The one-day meeting, which also ranged into such subjects as the decline of tenure and the competition between community colleges and for-profits, was a showcase for a book project on innovation, still in the editorial process. The organizers were Ben Wildavsky, senior fellow in research and policy at the Kauffman Foundation; Kevin Carey, policy director at Education Sector; and Andrew P. Kelly, research fellow with the American Enterprise Institute. They had a stellar cast of presenters and discussants, including such figures as economist Ronald Ehrenberg of Cornell University; William Kirwan, chancellor of the University System of Maryland; Suzanne Walsh, formerly of the Lumina Foundation; and Andrew Rosen, CEO of Kaplan, Inc.

As I see it, the debate’s optimistic side (that is, optimistic about innovation, but not necessarily what institutions of higher education would like to see) has the edge.
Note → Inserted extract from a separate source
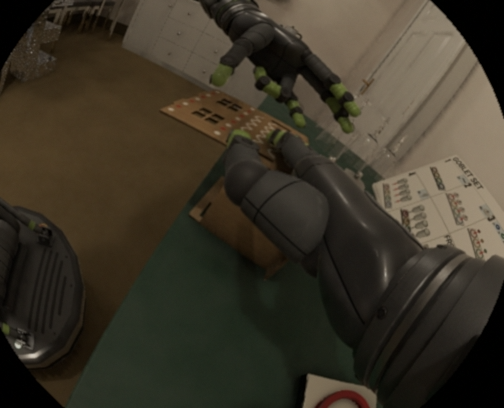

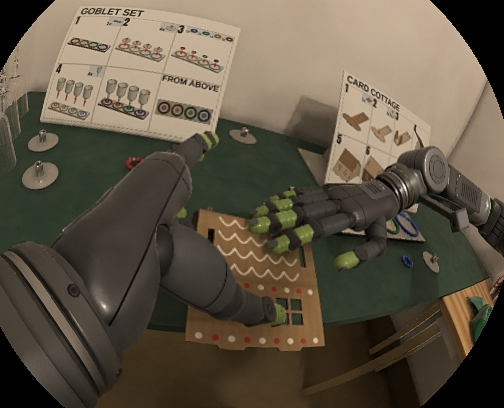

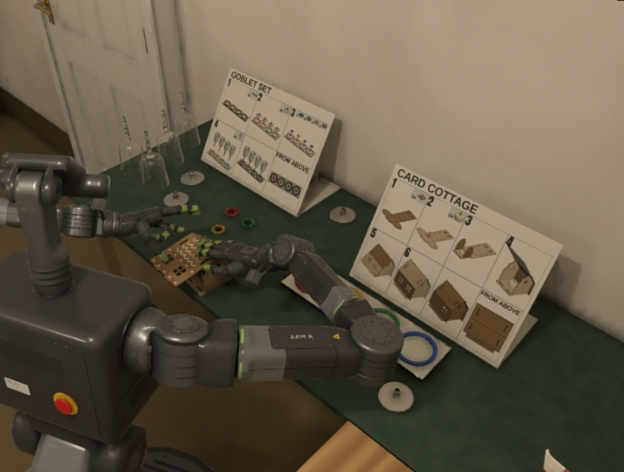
To support the contention that more ferment may be going on than some realize, I will close with a list of innovative organizations in the higher education field—all of which were mentioned at the conference. Here’s the list:

  • Frank M. Olin Engineering School. Created in Needham, Massachusetts, in 1999, this school aims at revitalizing engineering education by incorporating business, entrepreneurship, creativity, and social awareness. Its faculty do not have tenure.
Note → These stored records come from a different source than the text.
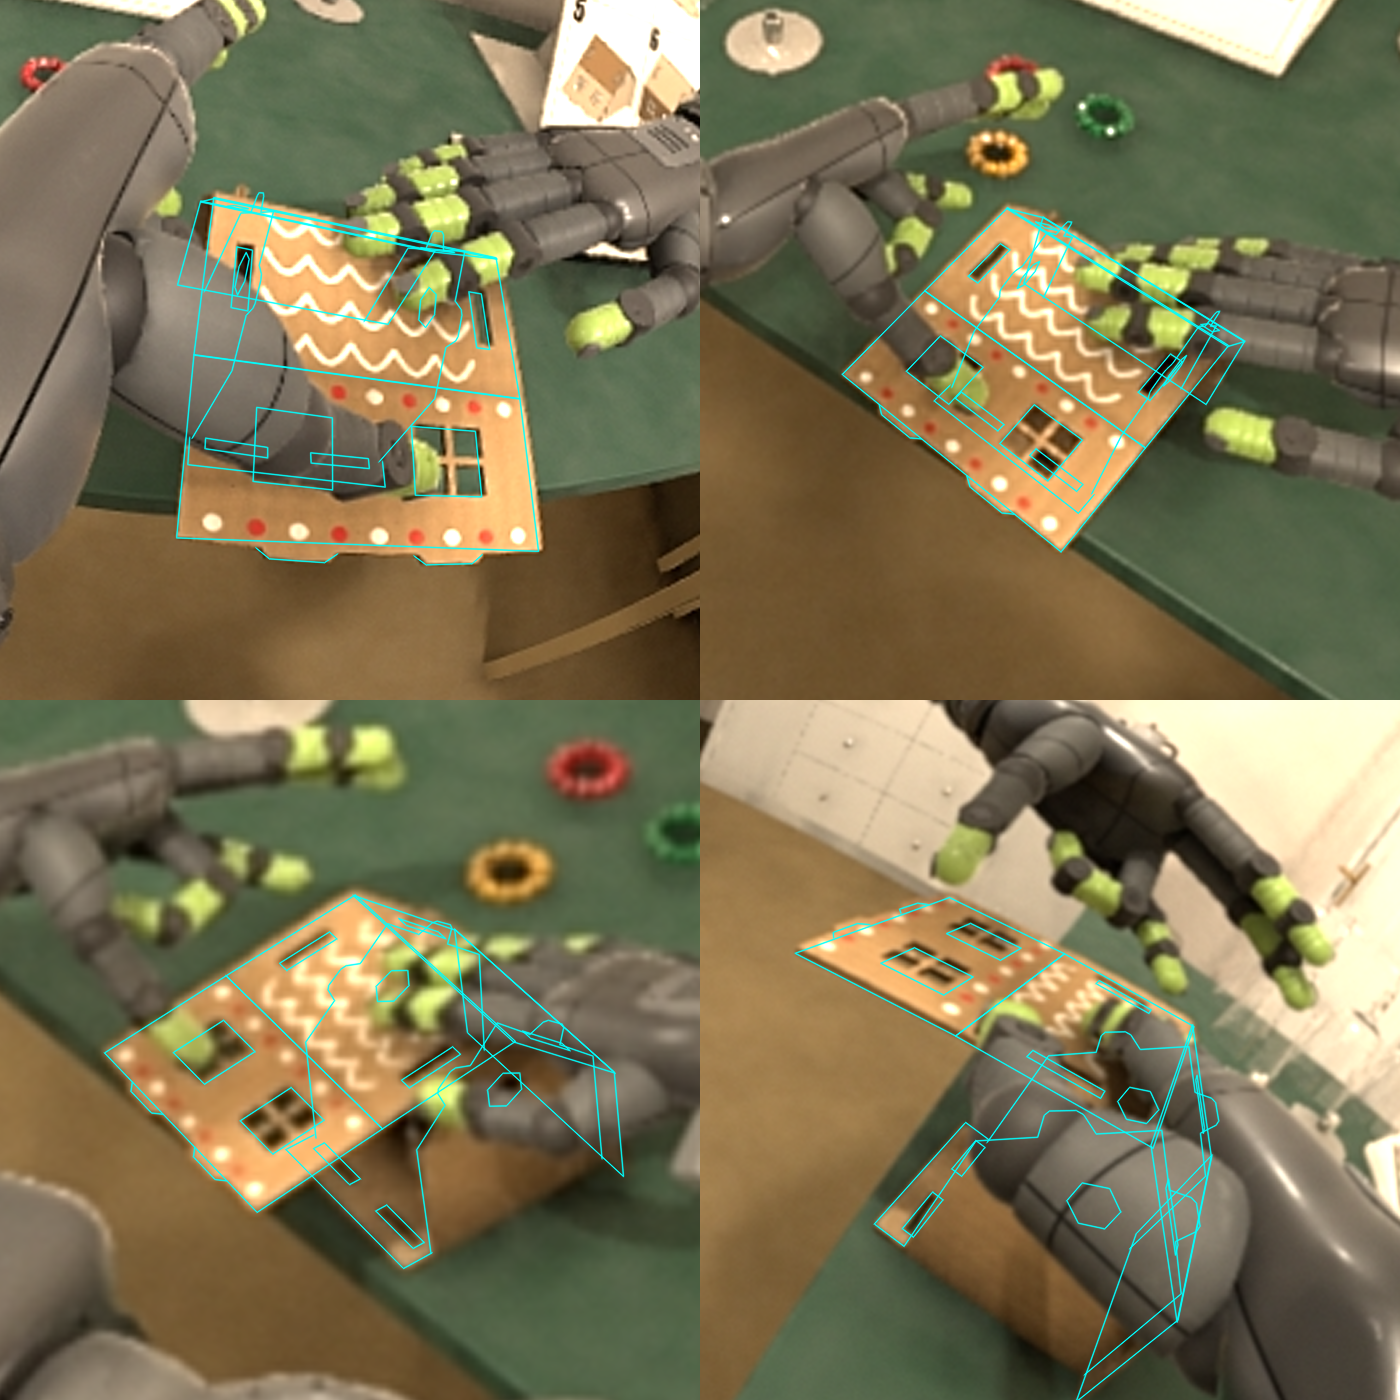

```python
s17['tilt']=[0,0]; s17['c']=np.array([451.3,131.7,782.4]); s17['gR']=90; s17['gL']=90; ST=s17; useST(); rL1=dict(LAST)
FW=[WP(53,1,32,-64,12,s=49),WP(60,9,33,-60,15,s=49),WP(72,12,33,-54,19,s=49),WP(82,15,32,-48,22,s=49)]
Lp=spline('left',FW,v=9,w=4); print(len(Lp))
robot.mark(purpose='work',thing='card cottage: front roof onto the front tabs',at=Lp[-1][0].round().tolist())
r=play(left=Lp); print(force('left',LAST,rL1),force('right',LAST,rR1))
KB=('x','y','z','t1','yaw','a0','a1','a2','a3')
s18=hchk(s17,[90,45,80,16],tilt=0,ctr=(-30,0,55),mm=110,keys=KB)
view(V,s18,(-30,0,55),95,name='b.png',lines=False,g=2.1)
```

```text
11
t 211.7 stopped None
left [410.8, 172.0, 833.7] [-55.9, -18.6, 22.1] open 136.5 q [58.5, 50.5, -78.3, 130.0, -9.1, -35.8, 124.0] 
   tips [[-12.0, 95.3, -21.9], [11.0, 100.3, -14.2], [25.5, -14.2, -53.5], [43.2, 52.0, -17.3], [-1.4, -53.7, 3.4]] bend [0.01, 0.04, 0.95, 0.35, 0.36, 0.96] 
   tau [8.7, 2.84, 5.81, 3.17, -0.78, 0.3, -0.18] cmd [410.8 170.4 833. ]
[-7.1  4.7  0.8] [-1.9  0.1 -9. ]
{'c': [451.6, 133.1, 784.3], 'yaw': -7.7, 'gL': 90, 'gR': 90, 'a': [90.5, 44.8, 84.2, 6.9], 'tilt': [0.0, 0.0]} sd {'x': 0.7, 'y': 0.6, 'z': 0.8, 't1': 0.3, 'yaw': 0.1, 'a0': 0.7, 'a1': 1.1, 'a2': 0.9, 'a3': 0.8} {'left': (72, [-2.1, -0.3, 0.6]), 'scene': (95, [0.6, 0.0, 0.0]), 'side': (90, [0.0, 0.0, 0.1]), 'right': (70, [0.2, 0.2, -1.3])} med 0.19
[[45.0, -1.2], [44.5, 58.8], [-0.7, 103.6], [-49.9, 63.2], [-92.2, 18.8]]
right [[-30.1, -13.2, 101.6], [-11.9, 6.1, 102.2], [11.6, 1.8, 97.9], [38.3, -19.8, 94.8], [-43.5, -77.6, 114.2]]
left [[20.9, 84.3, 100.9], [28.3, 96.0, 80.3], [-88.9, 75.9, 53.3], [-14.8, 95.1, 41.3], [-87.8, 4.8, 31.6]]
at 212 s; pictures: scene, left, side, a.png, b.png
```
  • Harrisburg University of Science and Technology. Founded in 2005 to bring economic growth to central Pennsylvania, the private school (which gets financial support from the legislature) does not have tenure or separate academic departments.
  • National Center for Academic Transformation. This project, funded by the Pew Charitable Trust and located at Rensselaer Polytechnic Institute, redesigns college courses, incorporating new technology and peer instruction to make them more effective and less expensive.
  • Open Learning Initiative at Carnegie Mellon. Supported by a number of foundations, the Open Learning Initiative uses cognitive psychology and knowledge about human-computer interaction to design online courses that provide continual feedback to learners.
  • University of Minnesota at Rochester. The newest campus of the University of Minnesota, the school was designed “from the ground up” to incorporate new knowledge about learning. Its faculty includes a small number of tenure-track professors and large numbers of student-centered specialists.
  • Straighterline. This private company provides basic online courses such as introductory algebra, college algebra, developmental writing, and English composition for a price that can be as low as $99 a month (or $399 per course).
  • 2tor, Inc. Created by John Katzman, former head of Princeton Review, 2tor brings online education to established institutions. It currently provides courseware for the University of Southern California’s Master of Arts in Teaching program.
  • University of the People. This new international, online university, not yet accredited, is providing education tuition-free.
  • Western Governors University. Created by the governors of 19 states (most of them western), this online university, which began taking students in 1999, allows accelerated completion of college, using both competency-based tests and specific courses.

If these institutions are as good as advertised, they are likely to be models when the time comes. Now, will that time come? You decide.